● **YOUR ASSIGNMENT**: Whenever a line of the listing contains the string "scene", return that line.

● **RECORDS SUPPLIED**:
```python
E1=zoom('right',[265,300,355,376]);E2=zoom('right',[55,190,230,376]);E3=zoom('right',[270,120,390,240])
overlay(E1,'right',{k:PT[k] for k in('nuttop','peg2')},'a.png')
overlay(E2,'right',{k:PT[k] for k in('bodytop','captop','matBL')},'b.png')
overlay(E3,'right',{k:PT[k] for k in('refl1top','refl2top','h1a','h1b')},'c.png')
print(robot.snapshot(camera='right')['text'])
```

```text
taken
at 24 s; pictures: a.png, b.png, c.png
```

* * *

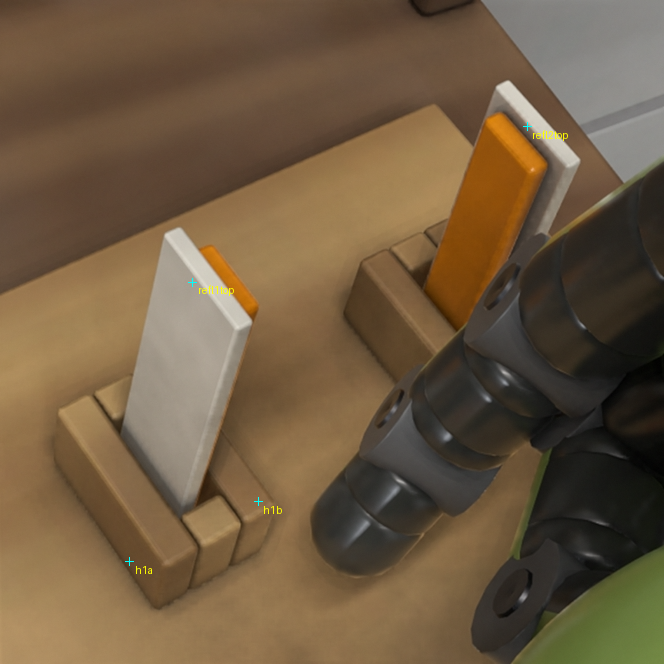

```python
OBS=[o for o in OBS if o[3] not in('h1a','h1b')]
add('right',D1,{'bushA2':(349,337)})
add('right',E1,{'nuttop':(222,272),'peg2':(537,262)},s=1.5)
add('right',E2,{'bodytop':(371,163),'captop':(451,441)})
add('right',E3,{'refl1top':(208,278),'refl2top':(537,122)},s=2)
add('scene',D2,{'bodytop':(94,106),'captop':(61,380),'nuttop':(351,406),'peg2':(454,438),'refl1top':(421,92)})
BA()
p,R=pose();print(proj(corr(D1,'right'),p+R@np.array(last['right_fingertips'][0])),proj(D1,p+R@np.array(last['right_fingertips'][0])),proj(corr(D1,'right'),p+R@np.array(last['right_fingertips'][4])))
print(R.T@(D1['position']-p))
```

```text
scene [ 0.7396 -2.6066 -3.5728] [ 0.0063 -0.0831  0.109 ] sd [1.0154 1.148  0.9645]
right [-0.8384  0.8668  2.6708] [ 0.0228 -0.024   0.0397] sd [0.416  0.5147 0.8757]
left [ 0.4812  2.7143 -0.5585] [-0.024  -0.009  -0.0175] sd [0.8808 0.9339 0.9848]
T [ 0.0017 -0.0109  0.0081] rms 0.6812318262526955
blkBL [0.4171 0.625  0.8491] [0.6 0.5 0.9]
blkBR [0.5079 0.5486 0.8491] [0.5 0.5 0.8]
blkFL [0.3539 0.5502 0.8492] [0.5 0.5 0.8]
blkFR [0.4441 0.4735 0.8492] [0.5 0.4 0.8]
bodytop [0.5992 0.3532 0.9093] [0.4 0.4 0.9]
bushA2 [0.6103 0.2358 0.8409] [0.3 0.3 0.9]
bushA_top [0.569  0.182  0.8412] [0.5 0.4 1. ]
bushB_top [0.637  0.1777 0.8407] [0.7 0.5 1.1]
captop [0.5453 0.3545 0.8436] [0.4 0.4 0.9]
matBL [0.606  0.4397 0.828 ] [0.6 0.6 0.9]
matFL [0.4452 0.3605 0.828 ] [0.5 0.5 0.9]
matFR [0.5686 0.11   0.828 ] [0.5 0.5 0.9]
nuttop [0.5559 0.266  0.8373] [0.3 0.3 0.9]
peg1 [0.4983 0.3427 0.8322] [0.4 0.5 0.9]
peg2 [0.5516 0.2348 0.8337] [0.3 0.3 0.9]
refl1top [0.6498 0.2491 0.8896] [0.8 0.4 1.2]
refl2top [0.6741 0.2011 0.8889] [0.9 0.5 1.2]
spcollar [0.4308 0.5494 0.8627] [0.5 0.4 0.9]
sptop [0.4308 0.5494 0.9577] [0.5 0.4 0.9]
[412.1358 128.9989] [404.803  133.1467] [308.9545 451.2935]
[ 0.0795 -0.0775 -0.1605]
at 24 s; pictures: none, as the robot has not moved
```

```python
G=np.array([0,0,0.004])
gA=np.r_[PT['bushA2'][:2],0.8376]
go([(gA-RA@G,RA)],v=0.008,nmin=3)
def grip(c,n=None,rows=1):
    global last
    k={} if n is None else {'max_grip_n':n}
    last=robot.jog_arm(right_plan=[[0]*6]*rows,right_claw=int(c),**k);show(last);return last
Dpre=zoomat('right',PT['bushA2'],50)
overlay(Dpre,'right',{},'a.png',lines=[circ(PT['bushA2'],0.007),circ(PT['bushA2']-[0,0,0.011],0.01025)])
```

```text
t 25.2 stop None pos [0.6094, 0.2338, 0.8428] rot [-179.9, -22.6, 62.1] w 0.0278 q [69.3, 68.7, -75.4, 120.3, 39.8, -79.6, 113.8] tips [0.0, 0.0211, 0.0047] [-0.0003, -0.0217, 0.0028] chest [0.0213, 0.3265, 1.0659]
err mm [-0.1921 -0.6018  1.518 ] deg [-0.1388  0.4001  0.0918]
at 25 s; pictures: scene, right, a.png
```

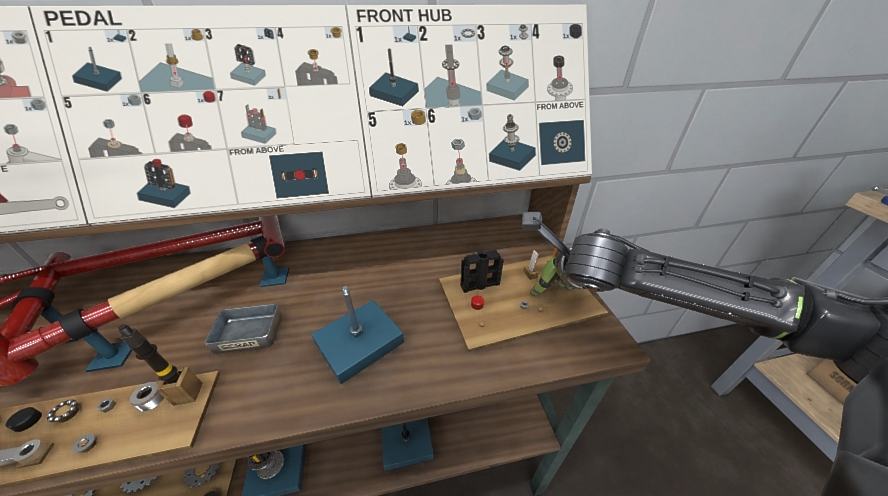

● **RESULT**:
add('scene',D2,{'bodytop':(94,106),'captop':(61,380),'nuttop':(351,406),'peg2':(454,438),'refl1top':(421,92)})
scene [ 0.7396 -2.6066 -3.5728] [ 0.0063 -0.0831  0.109 ] sd [1.0154 1.148  0.9645]
at 25 s; pictures: scene, right, a.png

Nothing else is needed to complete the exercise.